Opportunity or Caution

There are times when investors should be more aggressive and times to be more conservative. History clearly shows that most investors mistime their aggression. They are scared to invest when the opportunities are greatest and eager to invest as the opportunities dwindle.

Investors have been overly cautious during most of the bull market, and worried more about preserving capital than searching for opportunities to grow. Individuals invested for “safe” fixed-income instead of stocks, and institutions underweighted publicly traded stocks for more expensive absolute return strategies.

The bull market is now more than 10 years old, and investors are finally coming out of their defensive shells. Their typical metamorphosis from bears to bulls once again seems ill timed. Rather than pushing money heavily into stocks, now is the time to have realistic expectations for stock returns take a more defensive approach.
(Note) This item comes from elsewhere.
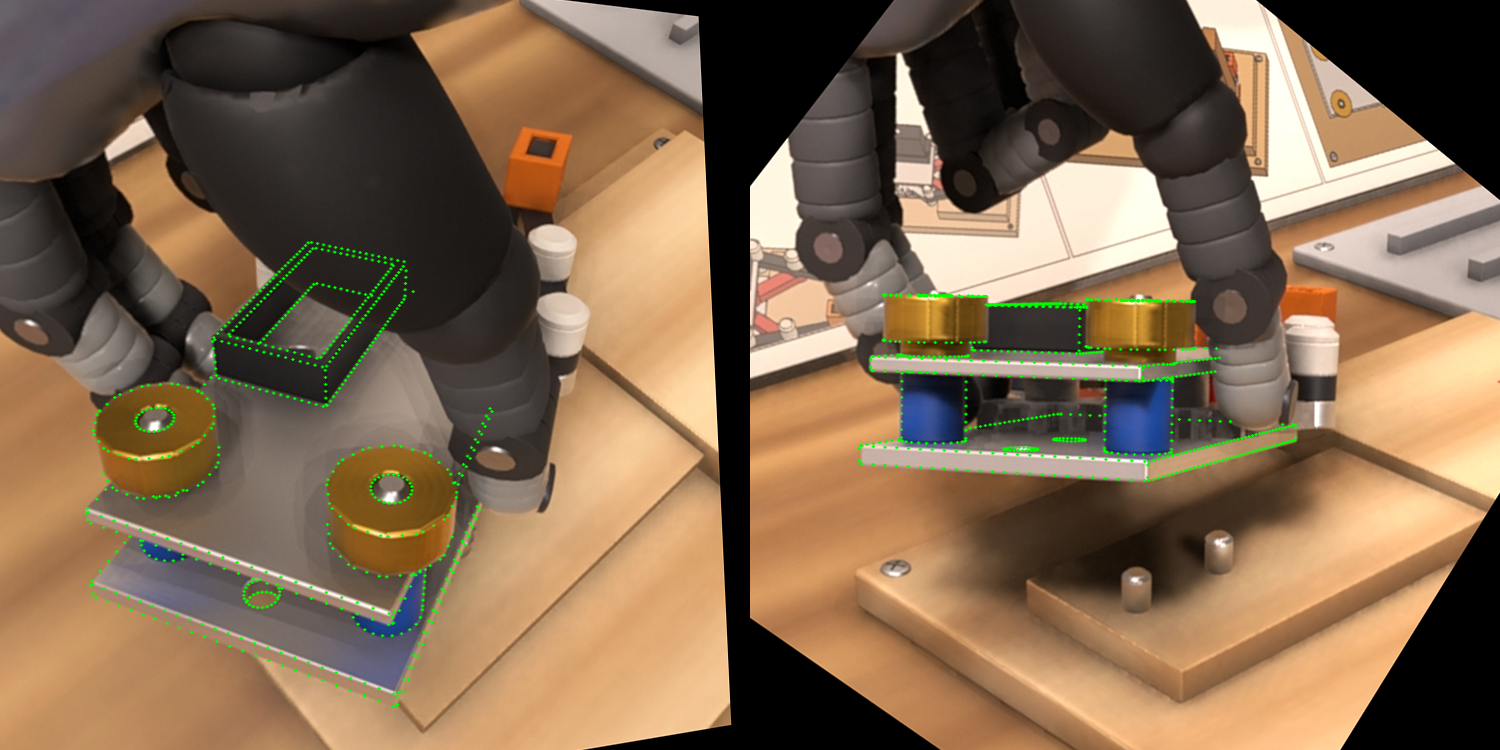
Since the end of 2016, investor and Wall Street sentiment data show that the trend is towards overweighting stocks over bonds. In fact, investors are more bullish today than at any time in the past 8 years. Looking back over the past 30+ years, Wall Street recommended underweighting equities during the current bull market in the same way during the bull markets of the 1980s and 1990s. The only time the Street recommended overweighting equities was during and immediately after the Technology bubble of the late‘90s and early 2000s. US equities underperformed versus average returns during the following decade.

Research is showing that profit cycles are more influential to stock performance than are economic cycles. The US profits cycle is poised to significantly decelerate in 2019. Under generally accepted accounting principles, 2018 S&P 500 profits growth exceeded 20%. Now, analysts like Richard Bernstein are forecasting profit growth for 2019 will slow to between 0-5%. The risk of a full-blown profit recession could increase toward the end of the year.
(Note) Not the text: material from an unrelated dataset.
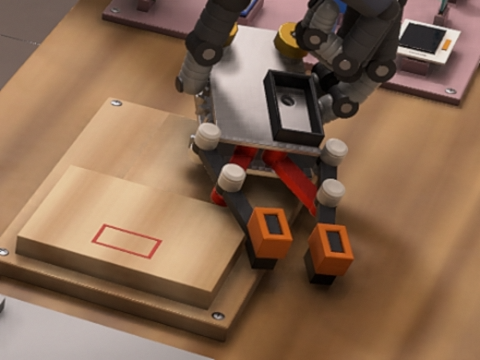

History shows that it is generally beneficial for investors to rebalance their portfolios to their target stock allocation rather than taking on more risk during periods when profits decelerate. Riskier strategies tend to perform better when profits accelerate.

One should also be aware that liquidity is starting to dry up. The flat/inverted US yield curve reflects that the credit markets are starting to get more conservative. Perhaps more important, bank lending standards now appear to be tightening.

The Federal Reserves survey of senior bank lending officers shows that more lending officers are telling the Fed they are tightening rather than easing lending standards. This is the first time banks are tightening lending standards in roughly 3 years. The flat/inverted yield curve and tighter lending standards may be signaling that investors should be calming down rather than becoming more enthusiastic and taking more risk in their portfolios.

Investors are always the most bullish in the final stages of a bull market, and then subsequently regret their aggressive imprudence. The combination of decelerating corporate profits, liquidity that’s starting to dry up, and investors’ incremental bullishness is starting to signal that we should shift to a more cautious stance. No one knows when a significant and prolonged downturn may occur but it is usually better to be a little early in taking a more cautious approach to investing.